Como si el PP no existiera
Puesto que el PP se ha instalado en el no a todo y no es posible, en consecuencia, contar con él prácticamente para nada, la acción de gobierno tendrá que diseñarse sabiendo que el PP existe, pero desarrollándola como si no existiera.
Esto es, en definitiva, lo que se ha hecho o, mejor dicho, lo que se ha tenido que acabar haciendo, en la reforma de los estatutos de autonomía y no ha salido mal. El rechazo frontal de la reforma del Estatuto de autonomía de Cataluña ha conducido al PP al aislamiento en dicha comunidad y a tener que sumarse a los procesos de reforma en todas las demás, Andalucía incluida. La tarea constitucional más importante, después de la reforma de la Constitución obviamente, se ha sacado adelante de una manera razonablemente satisfactoria, a pesar del discurso apocalíptico del PP, que ha tenido que acabar aceptando en Andalucía, en Mallorca, en Aragón etcétera, lo que en Cataluña conducía, en su opinión, a la ruptura del Estado y a la desmembración de España. La valoración del punto de llegada del proceso de reformas de los estatutos a la luz del punto de partida del mismo al comienzo de la legislatura, únicamente puede ser positiva. Se ha concluido un trabajo de reforma del bloque de la constitucionalidad para los próximos decenios sin que se haya resentido el funcionamiento regular de los poderes públicos, estatales y autonómicos, y sin que se haya producido el más mínimo efecto negativo en el ejercicio de los derechos fundamentales por parte de los ciudadanos. España ha sido el primer país del mundo que, inmerso en un proceso de balcanización, ha tenido un crecimiento económico superior al de los demás países europeos que no se estaban balcanizando y un superávit de las cuentas públicas que contrasta con los déficits de bastantes de ellos.
Quiero decir con ello que la oposición del PP no impide que la acción de gobierno pueda seguir un curso razonable. Sin que se sepa muy bien por qué, la dirección del PP considera que tiene una suerte de veto sobre la acción de gobierno, que únicamente podrá ser considerada legítima, aunque pueda ser legal, si cuenta con su concurso. Pero esta es una opinión que no está siendo compartida por la mayoría de la sociedad española, e incluso por buena parte de los electores del PP. Ni en la retirada de las tropas de Irak, ni en la investigación del 11-M, ni en el matrimonio entre individuos del mismo sexo, ni en las reformas estatutarias, ni en la gestión del proceso para poner fin a la violencia de ETA.

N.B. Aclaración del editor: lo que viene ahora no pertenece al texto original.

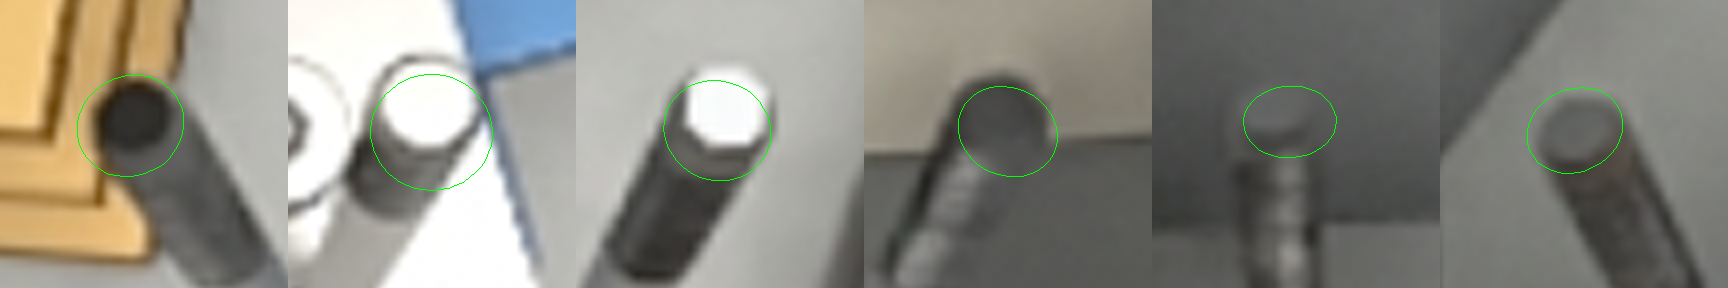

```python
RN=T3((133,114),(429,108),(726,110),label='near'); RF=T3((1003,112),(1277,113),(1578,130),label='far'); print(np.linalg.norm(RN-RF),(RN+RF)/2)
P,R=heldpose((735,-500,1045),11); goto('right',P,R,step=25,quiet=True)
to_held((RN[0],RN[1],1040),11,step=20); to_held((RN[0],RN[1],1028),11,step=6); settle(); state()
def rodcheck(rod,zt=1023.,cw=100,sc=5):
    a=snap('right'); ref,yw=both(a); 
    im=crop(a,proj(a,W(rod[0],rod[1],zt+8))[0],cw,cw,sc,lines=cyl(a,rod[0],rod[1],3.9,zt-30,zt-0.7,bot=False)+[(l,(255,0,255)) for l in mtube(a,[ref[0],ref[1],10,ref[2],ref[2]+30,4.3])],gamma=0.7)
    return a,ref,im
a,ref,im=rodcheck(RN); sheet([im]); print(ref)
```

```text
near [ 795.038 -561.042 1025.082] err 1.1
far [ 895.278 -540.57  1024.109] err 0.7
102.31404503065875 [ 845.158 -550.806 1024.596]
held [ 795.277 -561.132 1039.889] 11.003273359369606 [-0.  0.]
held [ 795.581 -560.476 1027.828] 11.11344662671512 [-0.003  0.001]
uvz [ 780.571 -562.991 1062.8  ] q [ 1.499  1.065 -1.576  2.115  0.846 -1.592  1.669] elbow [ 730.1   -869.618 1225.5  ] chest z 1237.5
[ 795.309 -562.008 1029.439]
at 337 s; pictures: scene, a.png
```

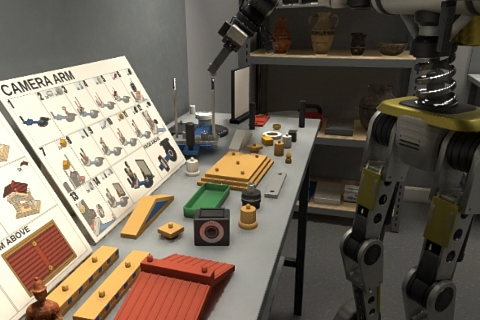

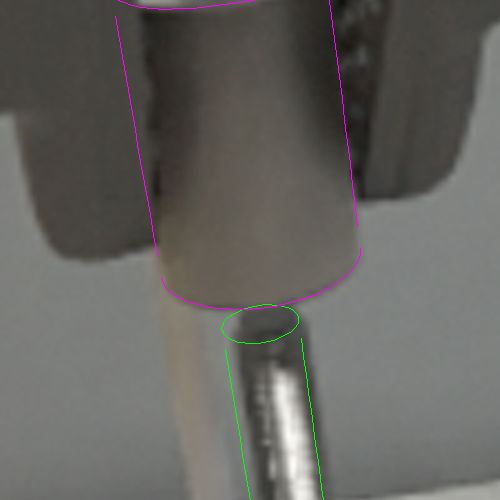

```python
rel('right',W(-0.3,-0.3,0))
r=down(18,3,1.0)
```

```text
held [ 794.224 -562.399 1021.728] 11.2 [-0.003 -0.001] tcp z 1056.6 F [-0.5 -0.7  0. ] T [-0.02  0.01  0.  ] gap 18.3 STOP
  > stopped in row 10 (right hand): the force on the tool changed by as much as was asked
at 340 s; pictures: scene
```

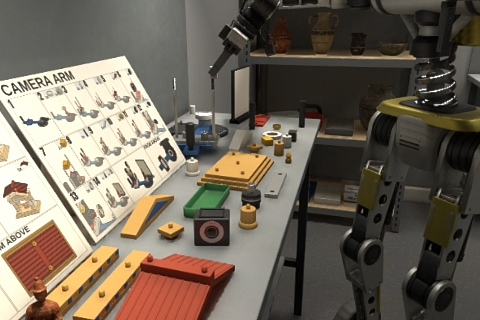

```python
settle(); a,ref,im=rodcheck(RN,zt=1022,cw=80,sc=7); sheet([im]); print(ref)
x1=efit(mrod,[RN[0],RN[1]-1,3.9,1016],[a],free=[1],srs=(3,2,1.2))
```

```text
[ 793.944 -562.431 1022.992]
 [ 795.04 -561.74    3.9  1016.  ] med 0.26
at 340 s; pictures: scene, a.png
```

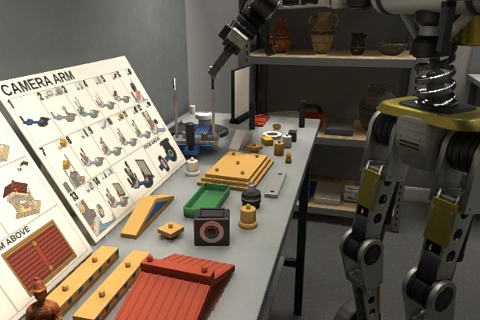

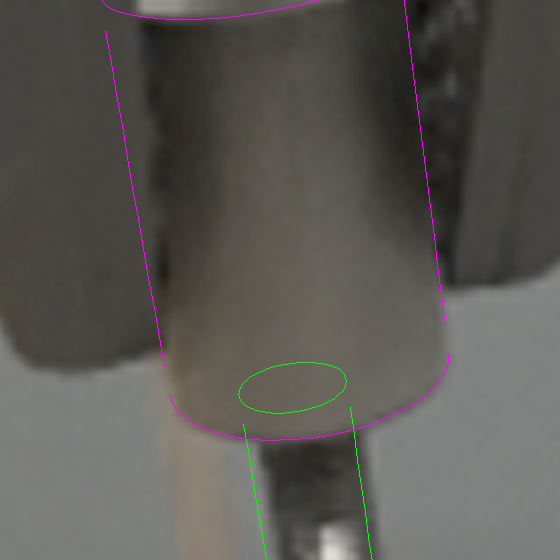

El Gobierno tiene que seguir con su agenda de reformas y tiene, sobre todo, que mantener su apuesta de que el fin de la violencia es posible, más posible de lo que lo ha sido nunca antes. Ello le va a exigir mover ciertas fichas y correr ciertos riesgos, pero como más de lo que se ha rendido a ETA ya no se puede rendir, tampoco habrá que darle más importancia a las críticas que vengan del PP, de la Asociación de Víctimas del Terrorismo y demás acompañantes.
Esto lo van a entender los ciudadanos. Lo que no entenderían es que se paralizara la acción de gobierno por temor a la oposición del PP. Y queda muy poco tiempo. La gestión de un proceso de fin de la violencia tendrá que ser valorada por los ciudadanos en las próximas elecciones generales, pero lo que no se puede es someter a los ciudadanos la decisión sobre el proceso del fin de la violencia. Esta es una cuestión que tiene que ser resuelta por los órganos representativos de los ciudadanos, Gobierno y Cortes Generales, que para eso están. Antes de las próximas elecciones generales tendría que haberse alcanzado el compromiso básico con el que podría instrumentarse el proceso de fin definitivo de la violencia por parte de ETA. O llegarse a la conclusión de que no es posible alcanzarlo. Pero los ciudadanos tienen que acudir a las urnas sabiendo qué es lo que se ha hecho en este terreno. Si lo que se acuerda es razonable, el PP, por muy apocalíptica que sea su crítica, tendrá que acabar aceptándolo.